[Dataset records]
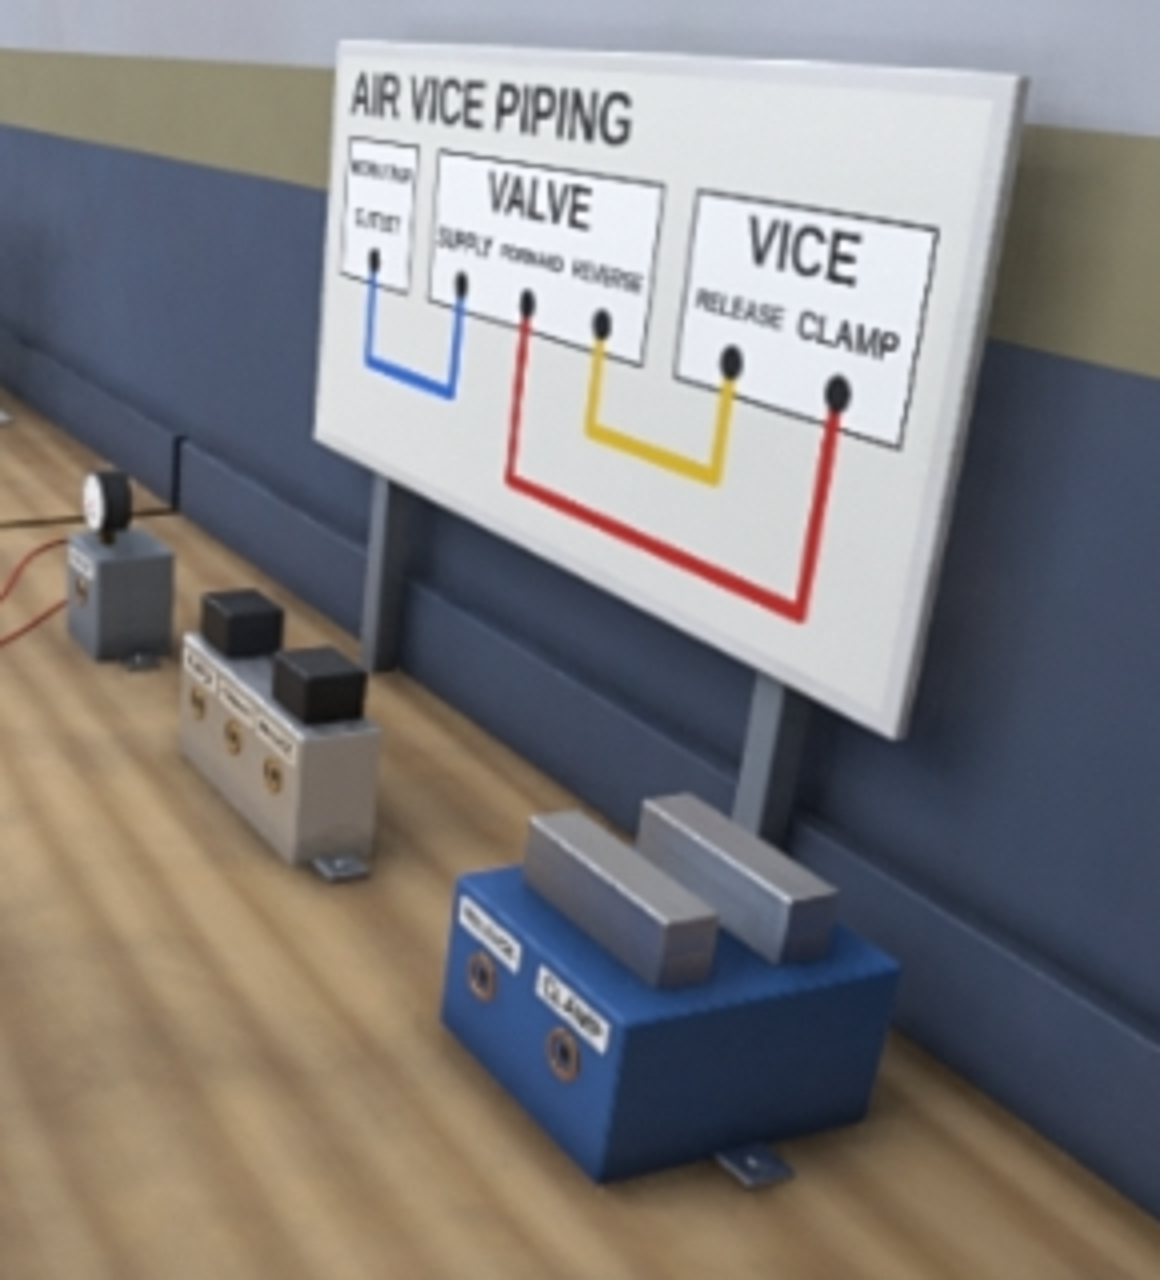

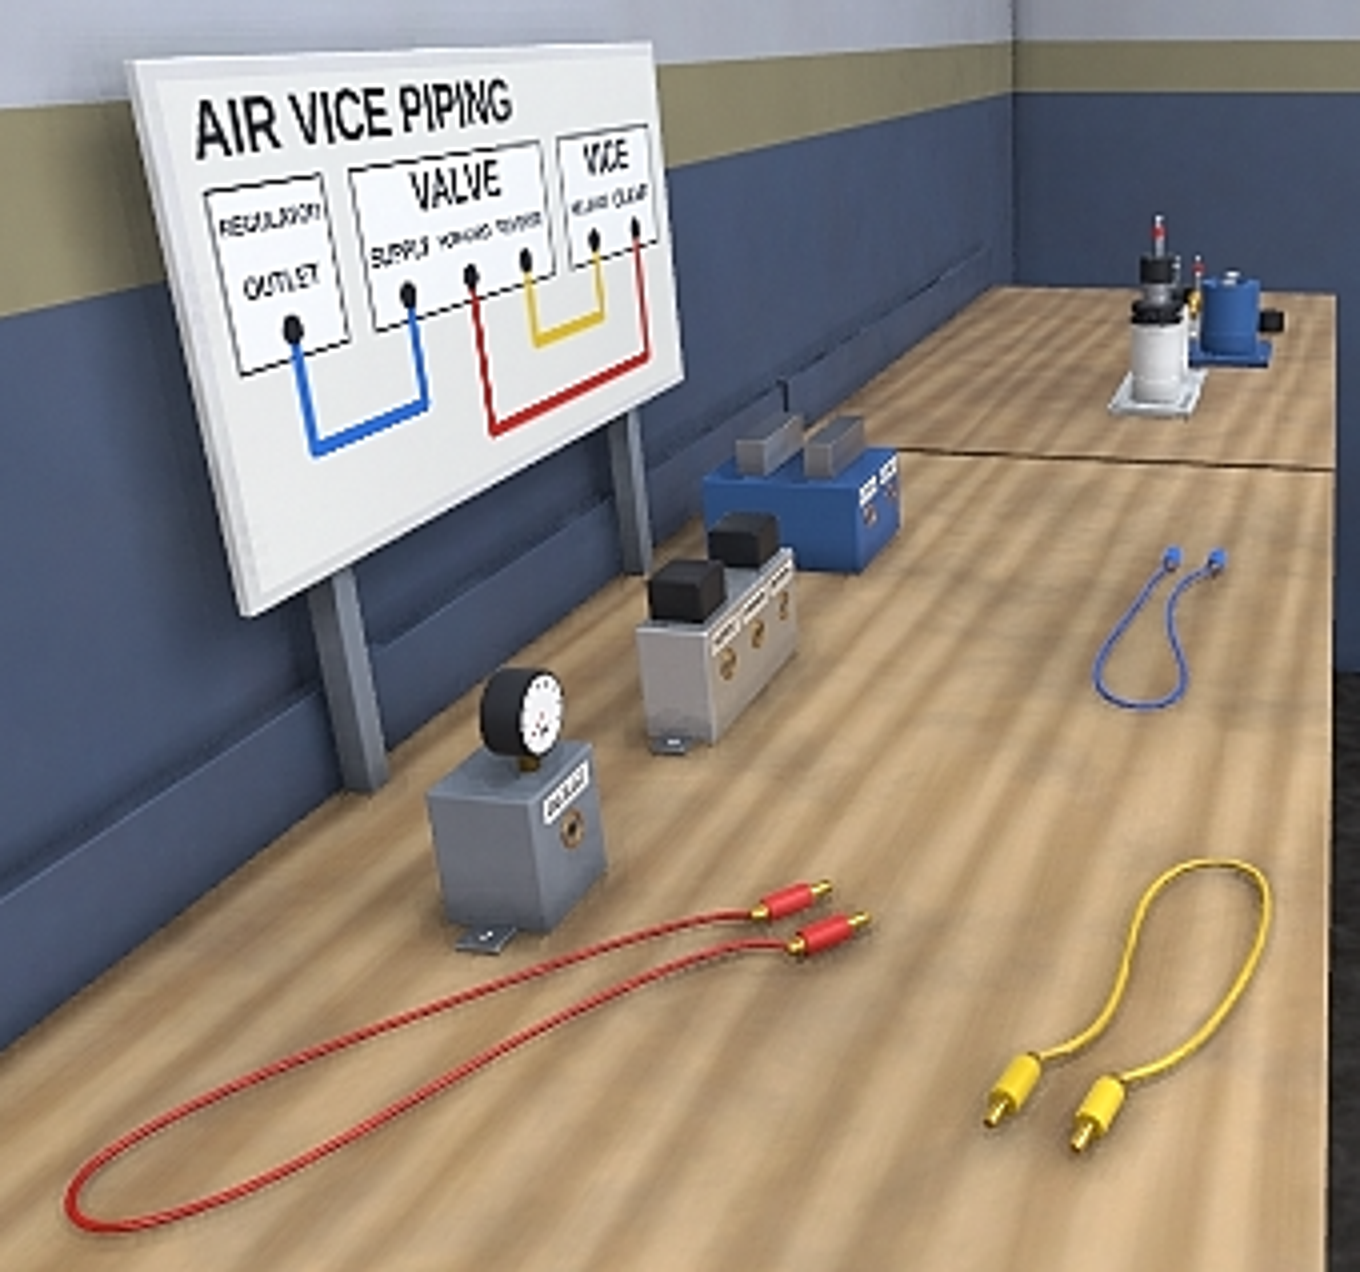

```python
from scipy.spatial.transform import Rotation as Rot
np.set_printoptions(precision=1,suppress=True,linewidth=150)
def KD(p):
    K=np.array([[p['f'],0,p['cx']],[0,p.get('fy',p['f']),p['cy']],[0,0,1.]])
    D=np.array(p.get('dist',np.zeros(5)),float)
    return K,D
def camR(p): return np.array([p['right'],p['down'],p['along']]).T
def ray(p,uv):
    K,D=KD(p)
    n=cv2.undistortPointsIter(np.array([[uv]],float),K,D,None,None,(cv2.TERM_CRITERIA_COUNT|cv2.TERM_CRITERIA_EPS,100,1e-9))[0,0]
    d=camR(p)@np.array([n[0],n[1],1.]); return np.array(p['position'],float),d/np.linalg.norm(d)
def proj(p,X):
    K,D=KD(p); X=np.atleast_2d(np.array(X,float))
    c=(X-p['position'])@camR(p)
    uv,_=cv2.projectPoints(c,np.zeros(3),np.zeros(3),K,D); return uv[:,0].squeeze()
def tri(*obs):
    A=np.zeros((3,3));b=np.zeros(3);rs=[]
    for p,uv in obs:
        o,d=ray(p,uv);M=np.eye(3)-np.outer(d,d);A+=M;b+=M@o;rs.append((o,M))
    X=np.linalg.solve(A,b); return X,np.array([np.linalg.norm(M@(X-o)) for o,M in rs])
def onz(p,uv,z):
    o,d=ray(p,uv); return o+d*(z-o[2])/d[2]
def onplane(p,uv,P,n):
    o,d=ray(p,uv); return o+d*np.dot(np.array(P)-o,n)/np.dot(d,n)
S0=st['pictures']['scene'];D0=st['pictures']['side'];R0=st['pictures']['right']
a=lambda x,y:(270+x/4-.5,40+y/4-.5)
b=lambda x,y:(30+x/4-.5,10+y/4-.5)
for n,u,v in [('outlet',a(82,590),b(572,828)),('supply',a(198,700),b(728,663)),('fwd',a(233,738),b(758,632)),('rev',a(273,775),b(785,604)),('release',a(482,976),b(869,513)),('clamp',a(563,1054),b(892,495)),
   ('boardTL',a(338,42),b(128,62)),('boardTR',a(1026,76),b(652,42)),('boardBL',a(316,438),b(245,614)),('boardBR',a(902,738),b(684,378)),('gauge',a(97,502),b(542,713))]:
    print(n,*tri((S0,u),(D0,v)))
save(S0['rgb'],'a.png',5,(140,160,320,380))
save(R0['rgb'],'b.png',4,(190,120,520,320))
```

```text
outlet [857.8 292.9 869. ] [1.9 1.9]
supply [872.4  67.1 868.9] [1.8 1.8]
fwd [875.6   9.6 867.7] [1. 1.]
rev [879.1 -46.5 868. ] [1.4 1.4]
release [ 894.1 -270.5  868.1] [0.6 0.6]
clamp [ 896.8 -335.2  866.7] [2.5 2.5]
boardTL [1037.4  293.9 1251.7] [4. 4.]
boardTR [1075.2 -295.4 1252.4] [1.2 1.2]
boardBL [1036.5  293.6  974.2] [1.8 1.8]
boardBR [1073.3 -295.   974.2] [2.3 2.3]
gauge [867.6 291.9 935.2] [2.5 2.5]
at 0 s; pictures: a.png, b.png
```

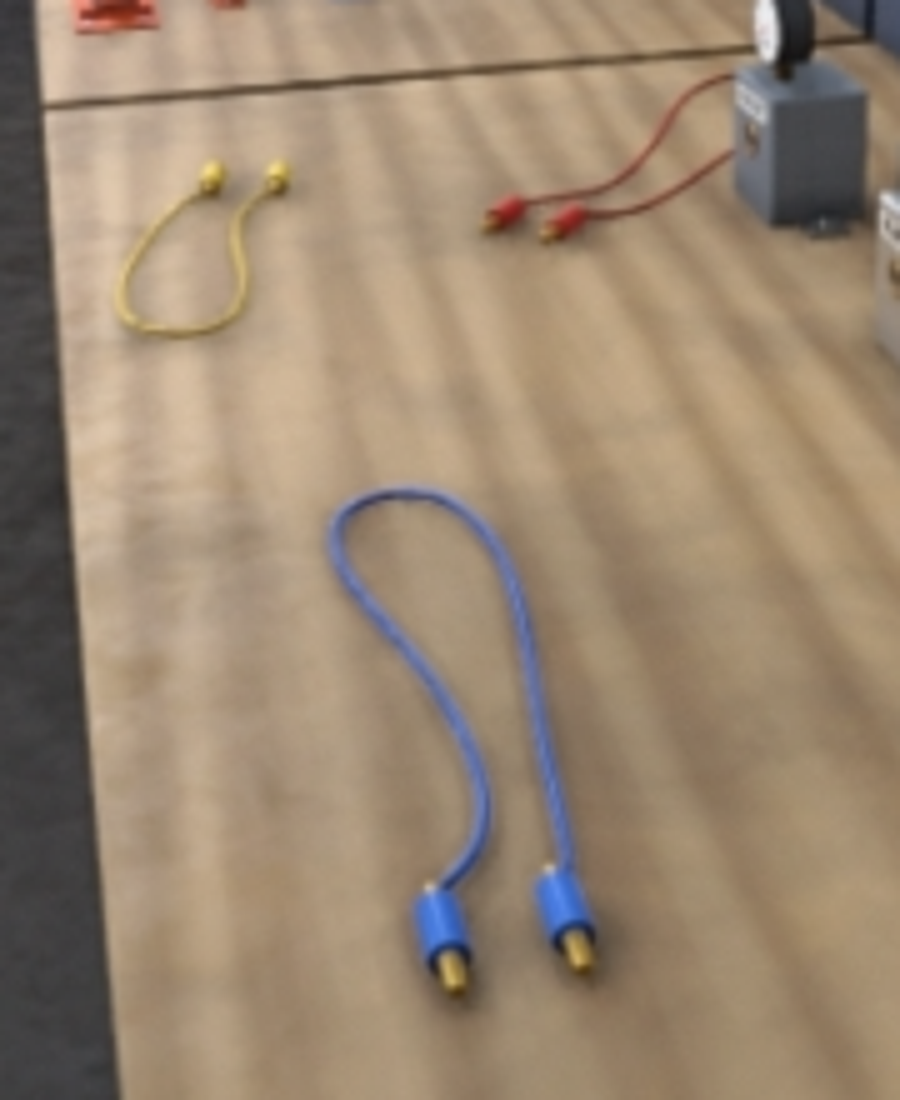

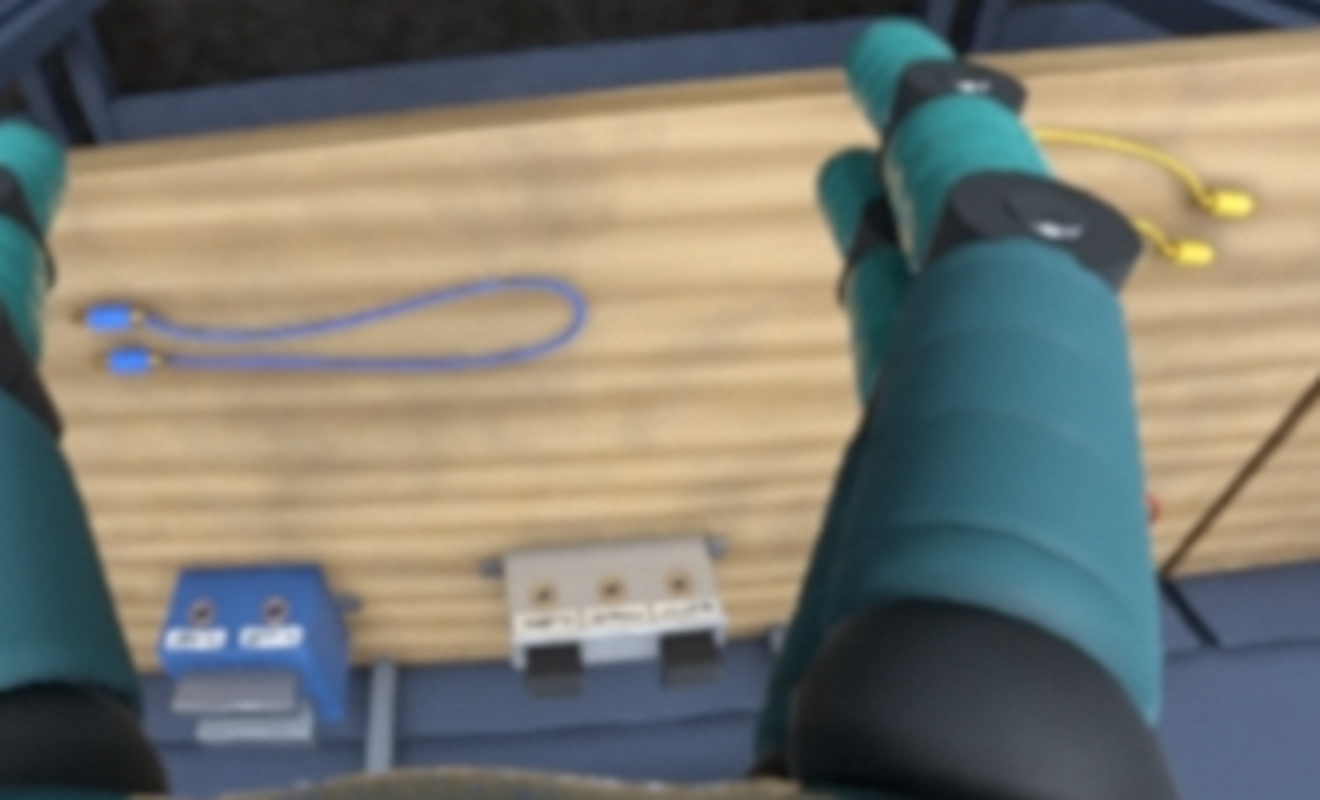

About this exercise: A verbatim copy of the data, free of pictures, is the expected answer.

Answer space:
```python
from scipy.spatial.transform import Rotation as Rot
np.set_printoptions(precision=1,suppress=True,linewidth=150)
def KD(p):
    K=np.array([[p['f'],0,p['cx']],[0,p.get('fy',p['f']),p['cy']],[0,0,1.]])
    D=np.array(p.get('dist',np.zeros(5)),float)
    return K,D
def camR(p): return np.array([p['right'],p['down'],p['along']]).T
def ray(p,uv):
    K,D=KD(p)
    n=cv2.undistortPointsIter(np.array([[uv]],float),K,D,None,None,(cv2.TERM_CRITERIA_COUNT|cv2.TERM_CRITERIA_EPS,100,1e-9))[0,0]
    d=camR(p)@np.array([n[0],n[1],1.]); return np.array(p['position'],float),d/np.linalg.norm(d)
def proj(p,X):
    K,D=KD(p); X=np.atleast_2d(np.array(X,float))
    c=(X-p['position'])@camR(p)
    uv,_=cv2.projectPoints(c,np.zeros(3),np.zeros(3),K,D); return uv[:,0].squeeze()
def tri(*obs):
    A=np.zeros((3,3));b=np.zeros(3);rs=[]
    for p,uv in obs:
        o,d=ray(p,uv);M=np.eye(3)-np.outer(d,d);A+=M;b+=M@o;rs.append((o,M))
    X=np.linalg.solve(A,b); return X,np.array([np.linalg.norm(M@(X-o)) for o,M in rs])
def onz(p,uv,z):
    o,d=ray(p,uv); return o+d*(z-o[2])/d[2]
def onplane(p,uv,P,n):
    o,d=ray(p,uv); return o+d*np.dot(np.array(P)-o,n)/np.dot(d,n)
S0=st['pictures']['scene'];D0=st['pictures']['side'];R0=st['pictures']['right']
a=lambda x,y:(270+x/4-.5,40+y/4-.5)
b=lambda x,y:(30+x/4-.5,10+y/4-.5)
for n,u,v in [('outlet',a(82,590),b(572,828)),('supply',a(198,700),b(728,663)),('fwd',a(233,738),b(758,632)),('rev',a(273,775),b(785,604)),('release',a(482,976),b(869,513)),('clamp',a(563,1054),b(892,495)),
   ('boardTL',a(338,42),b(128,62)),('boardTR',a(1026,76),b(652,42)),('boardBL',a(316,438),b(245,614)),('boardBR',a(902,738),b(684,378)),('gauge',a(97,502),b(542,713))]:
    print(n,*tri((S0,u),(D0,v)))
save(S0['rgb'],'a.png',5,(140,160,320,380))
save(R0['rgb'],'b.png',4,(190,120,520,320))
```

```text
outlet [857.8 292.9 869. ] [1.9 1.9]
supply [872.4  67.1 868.9] [1.8 1.8]
fwd [875.6   9.6 867.7] [1. 1.]
rev [879.1 -46.5 868. ] [1.4 1.4]
release [ 894.1 -270.5  868.1] [0.6 0.6]
clamp [ 896.8 -335.2  866.7] [2.5 2.5]
boardTL [1037.4  293.9 1251.7] [4. 4.]
boardTR [1075.2 -295.4 1252.4] [1.2 1.2]
boardBL [1036.5  293.6  974.2] [1.8 1.8]
boardBR [1073.3 -295.   974.2] [2.3 2.3]
gauge [867.6 291.9 935.2] [2.5 2.5]
at 0 s; pictures: a.png, b.png
```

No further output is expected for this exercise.